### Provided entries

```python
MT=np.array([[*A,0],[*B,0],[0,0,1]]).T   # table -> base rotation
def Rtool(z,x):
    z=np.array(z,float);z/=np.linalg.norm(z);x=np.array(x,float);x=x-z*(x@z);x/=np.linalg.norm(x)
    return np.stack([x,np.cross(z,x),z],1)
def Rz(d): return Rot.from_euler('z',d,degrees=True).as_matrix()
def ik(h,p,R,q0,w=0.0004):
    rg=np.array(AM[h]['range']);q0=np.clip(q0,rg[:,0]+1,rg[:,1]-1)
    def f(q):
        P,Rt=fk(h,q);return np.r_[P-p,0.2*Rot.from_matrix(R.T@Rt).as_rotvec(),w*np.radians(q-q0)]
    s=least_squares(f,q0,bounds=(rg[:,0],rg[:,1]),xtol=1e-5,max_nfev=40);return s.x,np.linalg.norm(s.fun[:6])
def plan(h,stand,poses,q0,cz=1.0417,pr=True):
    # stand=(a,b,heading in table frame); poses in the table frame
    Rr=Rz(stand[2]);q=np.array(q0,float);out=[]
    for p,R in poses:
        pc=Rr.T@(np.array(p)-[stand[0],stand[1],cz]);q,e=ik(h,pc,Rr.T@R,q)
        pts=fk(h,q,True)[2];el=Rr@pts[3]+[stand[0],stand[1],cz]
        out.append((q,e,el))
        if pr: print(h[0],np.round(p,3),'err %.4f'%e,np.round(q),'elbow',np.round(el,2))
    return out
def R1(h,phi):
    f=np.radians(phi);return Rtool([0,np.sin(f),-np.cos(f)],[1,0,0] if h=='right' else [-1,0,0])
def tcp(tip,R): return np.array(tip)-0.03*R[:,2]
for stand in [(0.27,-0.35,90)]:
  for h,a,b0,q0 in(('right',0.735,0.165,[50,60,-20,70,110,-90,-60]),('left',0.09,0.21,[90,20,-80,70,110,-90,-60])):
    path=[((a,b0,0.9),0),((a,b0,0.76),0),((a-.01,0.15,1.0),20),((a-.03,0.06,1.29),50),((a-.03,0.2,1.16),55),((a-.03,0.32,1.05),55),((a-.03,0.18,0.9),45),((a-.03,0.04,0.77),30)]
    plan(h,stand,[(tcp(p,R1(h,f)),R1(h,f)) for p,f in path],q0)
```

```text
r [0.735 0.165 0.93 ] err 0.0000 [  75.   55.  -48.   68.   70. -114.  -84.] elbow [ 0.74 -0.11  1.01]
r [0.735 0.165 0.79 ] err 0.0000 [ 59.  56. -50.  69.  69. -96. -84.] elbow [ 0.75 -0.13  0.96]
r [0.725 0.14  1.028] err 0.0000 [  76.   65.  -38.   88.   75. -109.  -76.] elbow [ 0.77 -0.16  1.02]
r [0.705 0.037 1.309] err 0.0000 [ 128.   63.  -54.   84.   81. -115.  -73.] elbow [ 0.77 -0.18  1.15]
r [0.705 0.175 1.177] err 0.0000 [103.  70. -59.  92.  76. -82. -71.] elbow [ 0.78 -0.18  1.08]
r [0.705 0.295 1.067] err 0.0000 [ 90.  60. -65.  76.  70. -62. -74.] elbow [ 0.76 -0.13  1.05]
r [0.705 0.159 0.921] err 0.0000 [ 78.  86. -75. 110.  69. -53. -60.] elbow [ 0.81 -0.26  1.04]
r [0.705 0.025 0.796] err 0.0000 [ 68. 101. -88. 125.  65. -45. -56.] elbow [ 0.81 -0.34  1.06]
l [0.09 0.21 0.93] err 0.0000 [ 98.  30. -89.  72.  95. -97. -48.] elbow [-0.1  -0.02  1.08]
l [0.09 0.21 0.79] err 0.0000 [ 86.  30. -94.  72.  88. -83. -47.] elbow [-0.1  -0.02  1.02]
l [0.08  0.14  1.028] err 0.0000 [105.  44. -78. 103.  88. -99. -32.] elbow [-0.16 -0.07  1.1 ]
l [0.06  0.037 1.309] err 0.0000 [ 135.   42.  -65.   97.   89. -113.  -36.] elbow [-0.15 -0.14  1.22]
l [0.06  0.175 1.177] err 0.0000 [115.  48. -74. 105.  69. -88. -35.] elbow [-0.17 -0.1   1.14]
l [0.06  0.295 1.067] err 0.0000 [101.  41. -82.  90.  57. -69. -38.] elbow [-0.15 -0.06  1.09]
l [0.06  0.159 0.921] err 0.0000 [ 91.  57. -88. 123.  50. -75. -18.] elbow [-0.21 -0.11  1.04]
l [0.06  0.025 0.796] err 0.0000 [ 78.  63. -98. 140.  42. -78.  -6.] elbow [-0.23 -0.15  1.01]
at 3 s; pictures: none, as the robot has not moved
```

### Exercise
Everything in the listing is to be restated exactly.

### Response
```python
MT=np.array([[*A,0],[*B,0],[0,0,1]]).T   # table -> base rotation
def Rtool(z,x):
    z=np.array(z,float);z/=np.linalg.norm(z);x=np.array(x,float);x=x-z*(x@z);x/=np.linalg.norm(x)
    return np.stack([x,np.cross(z,x),z],1)
def Rz(d): return Rot.from_euler('z',d,degrees=True).as_matrix()
def ik(h,p,R,q0,w=0.0004):
    rg=np.array(AM[h]['range']);q0=np.clip(q0,rg[:,0]+1,rg[:,1]-1)
    def f(q):
        P,Rt=fk(h,q);return np.r_[P-p,0.2*Rot.from_matrix(R.T@Rt).as_rotvec(),w*np.radians(q-q0)]
    s=least_squares(f,q0,bounds=(rg[:,0],rg[:,1]),xtol=1e-5,max_nfev=40);return s.x,np.linalg.norm(s.fun[:6])
def plan(h,stand,poses,q0,cz=1.0417,pr=True):
    # stand=(a,b,heading in table frame); poses in the table frame
    Rr=Rz(stand[2]);q=np.array(q0,float);out=[]
    for p,R in poses:
        pc=Rr.T@(np.array(p)-[stand[0],stand[1],cz]);q,e=ik(h,pc,Rr.T@R,q)
        pts=fk(h,q,True)[2];el=Rr@pts[3]+[stand[0],stand[1],cz]
        out.append((q,e,el))
        if pr: print(h[0],np.round(p,3),'err %.4f'%e,np.round(q),'elbow',np.round(el,2))
    return out
def R1(h,phi):
    f=np.radians(phi);return Rtool([0,np.sin(f),-np.cos(f)],[1,0,0] if h=='right' else [-1,0,0])
def tcp(tip,R): return np.array(tip)-0.03*R[:,2]
for stand in [(0.27,-0.35,90)]:
  for h,a,b0,q0 in(('right',0.735,0.165,[50,60,-20,70,110,-90,-60]),('left',0.09,0.21,[90,20,-80,70,110,-90,-60])):
    path=[((a,b0,0.9),0),((a,b0,0.76),0),((a-.01,0.15,1.0),20),((a-.03,0.06,1.29),50),((a-.03,0.2,1.16),55),((a-.03,0.32,1.05),55),((a-.03,0.18,0.9),45),((a-.03,0.04,0.77),30)]
    plan(h,stand,[(tcp(p,R1(h,f)),R1(h,f)) for p,f in path],q0)
```

```text
r [0.735 0.165 0.93 ] err 0.0000 [  75.   55.  -48.   68.   70. -114.  -84.] elbow [ 0.74 -0.11  1.01]
r [0.735 0.165 0.79 ] err 0.0000 [ 59.  56. -50.  69.  69. -96. -84.] elbow [ 0.75 -0.13  0.96]
r [0.725 0.14  1.028] err 0.0000 [  76.   65.  -38.   88.   75. -109.  -76.] elbow [ 0.77 -0.16  1.02]
r [0.705 0.037 1.309] err 0.0000 [ 128.   63.  -54.   84.   81. -115.  -73.] elbow [ 0.77 -0.18  1.15]
r [0.705 0.175 1.177] err 0.0000 [103.  70. -59.  92.  76. -82. -71.] elbow [ 0.78 -0.18  1.08]
r [0.705 0.295 1.067] err 0.0000 [ 90.  60. -65.  76.  70. -62. -74.] elbow [ 0.76 -0.13  1.05]
r [0.705 0.159 0.921] err 0.0000 [ 78.  86. -75. 110.  69. -53. -60.] elbow [ 0.81 -0.26  1.04]
r [0.705 0.025 0.796] err 0.0000 [ 68. 101. -88. 125.  65. -45. -56.] elbow [ 0.81 -0.34  1.06]
l [0.09 0.21 0.93] err 0.0000 [ 98.  30. -89.  72.  95. -97. -48.] elbow [-0.1  -0.02  1.08]
l [0.09 0.21 0.79] err 0.0000 [ 86.  30. -94.  72.  88. -83. -47.] elbow [-0.1  -0.02  1.02]
l [0.08  0.14  1.028] err 0.0000 [105.  44. -78. 103.  88. -99. -32.] elbow [-0.16 -0.07  1.1 ]
l [0.06  0.037 1.309] err 0.0000 [ 135.   42.  -65.   97.   89. -113.  -36.] elbow [-0.15 -0.14  1.22]
l [0.06  0.175 1.177] err 0.0000 [115.  48. -74. 105.  69. -88. -35.] elbow [-0.17 -0.1   1.14]
l [0.06  0.295 1.067] err 0.0000 [101.  41. -82.  90.  57. -69. -38.] elbow [-0.15 -0.06  1.09]
l [0.06  0.159 0.921] err 0.0000 [ 91.  57. -88. 123.  50. -75. -18.] elbow [-0.21 -0.11  1.04]
l [0.06  0.025 0.796] err 0.0000 [ 78.  63. -98. 140.  42. -78.  -6.] elbow [-0.23 -0.15  1.01]
at 3 s; pictures: none, as the robot has not moved
```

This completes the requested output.